We asked our readers last week how Asia rates as a hub for insider trading. They scored the region highly, confidently asserting that the level of market manipulation puts Galleon hedge fund founder Raj Rajaratnam to shame.
Indeed, the Rajaratnam trial exposed insider trading of a number of Asian companies’ shares, including Taiwan Semiconductor Manufacturing Company and Singapore’s Flextronics. Certainly, insider trading scandals are common throughout the region.
At the end of February, regulators in Korea banned Deutsche Bank’s securities unit from trading derivatives on its own account for six months and fined it a record amount after a two-month investigation into charges of market manipulation and tardy reporting.
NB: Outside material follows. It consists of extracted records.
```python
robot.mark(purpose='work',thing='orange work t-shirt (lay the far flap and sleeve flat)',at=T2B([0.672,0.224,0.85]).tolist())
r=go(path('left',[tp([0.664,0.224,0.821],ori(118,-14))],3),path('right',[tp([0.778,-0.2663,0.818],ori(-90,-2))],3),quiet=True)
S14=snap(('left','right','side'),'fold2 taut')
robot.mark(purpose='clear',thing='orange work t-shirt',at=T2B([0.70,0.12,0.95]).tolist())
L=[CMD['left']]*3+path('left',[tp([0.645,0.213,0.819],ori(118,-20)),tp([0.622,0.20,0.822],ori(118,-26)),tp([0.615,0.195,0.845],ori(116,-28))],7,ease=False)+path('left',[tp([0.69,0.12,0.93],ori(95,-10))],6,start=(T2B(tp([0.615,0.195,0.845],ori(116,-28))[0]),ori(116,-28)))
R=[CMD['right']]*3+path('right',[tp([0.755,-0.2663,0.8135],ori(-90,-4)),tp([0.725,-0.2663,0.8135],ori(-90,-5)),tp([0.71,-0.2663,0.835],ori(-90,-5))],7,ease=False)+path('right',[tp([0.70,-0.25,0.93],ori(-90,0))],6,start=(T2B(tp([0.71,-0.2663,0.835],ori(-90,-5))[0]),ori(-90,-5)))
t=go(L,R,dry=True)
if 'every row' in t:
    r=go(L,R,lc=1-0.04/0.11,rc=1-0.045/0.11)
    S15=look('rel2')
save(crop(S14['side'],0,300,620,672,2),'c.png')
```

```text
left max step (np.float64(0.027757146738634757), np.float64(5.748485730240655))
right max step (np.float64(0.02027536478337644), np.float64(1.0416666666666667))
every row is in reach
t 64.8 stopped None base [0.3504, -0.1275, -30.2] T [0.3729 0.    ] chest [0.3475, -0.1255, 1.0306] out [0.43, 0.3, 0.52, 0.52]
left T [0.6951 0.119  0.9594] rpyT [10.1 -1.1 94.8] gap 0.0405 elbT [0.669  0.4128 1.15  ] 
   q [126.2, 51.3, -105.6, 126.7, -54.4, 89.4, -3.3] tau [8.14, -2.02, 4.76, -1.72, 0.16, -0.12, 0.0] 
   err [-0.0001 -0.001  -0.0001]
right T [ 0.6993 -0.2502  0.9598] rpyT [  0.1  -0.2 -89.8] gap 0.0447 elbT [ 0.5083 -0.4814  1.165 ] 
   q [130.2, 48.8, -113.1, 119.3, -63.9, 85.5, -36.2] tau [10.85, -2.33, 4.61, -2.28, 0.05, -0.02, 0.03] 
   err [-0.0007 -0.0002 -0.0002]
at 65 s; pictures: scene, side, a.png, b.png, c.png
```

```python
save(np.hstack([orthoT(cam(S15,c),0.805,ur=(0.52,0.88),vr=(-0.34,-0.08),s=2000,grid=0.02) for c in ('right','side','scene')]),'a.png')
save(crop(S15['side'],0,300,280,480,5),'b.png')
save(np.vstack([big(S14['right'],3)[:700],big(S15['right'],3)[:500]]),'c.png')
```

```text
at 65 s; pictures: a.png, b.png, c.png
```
In India, the Securities and Exchange Board of India’s new chief regulator, UK Sinha, started work in February and is already busy with an insider-trading investigation into Reliance Industries in a case that has crept along at a snail’s pace since early 2008. That is fast, though, compared to its other investigation into Reliance, which dates back to 1994.
Hong Kong’s departing regulator, Martin Wheatley, has earned respect for the job he has done during the past six years, but there is still plenty of work for his successor to do. Huang Guangyu, the corrupt founder of Gome, appears to remain in charge of the company even from his jail cell.
No surprise, then, that 62% of our readers reckoned that insider trading is rampant in Asia, while 36% said it was no more or less a problem than in other markets. Just 2% of readers claimed insider trading was less prevalent here than elsewhere.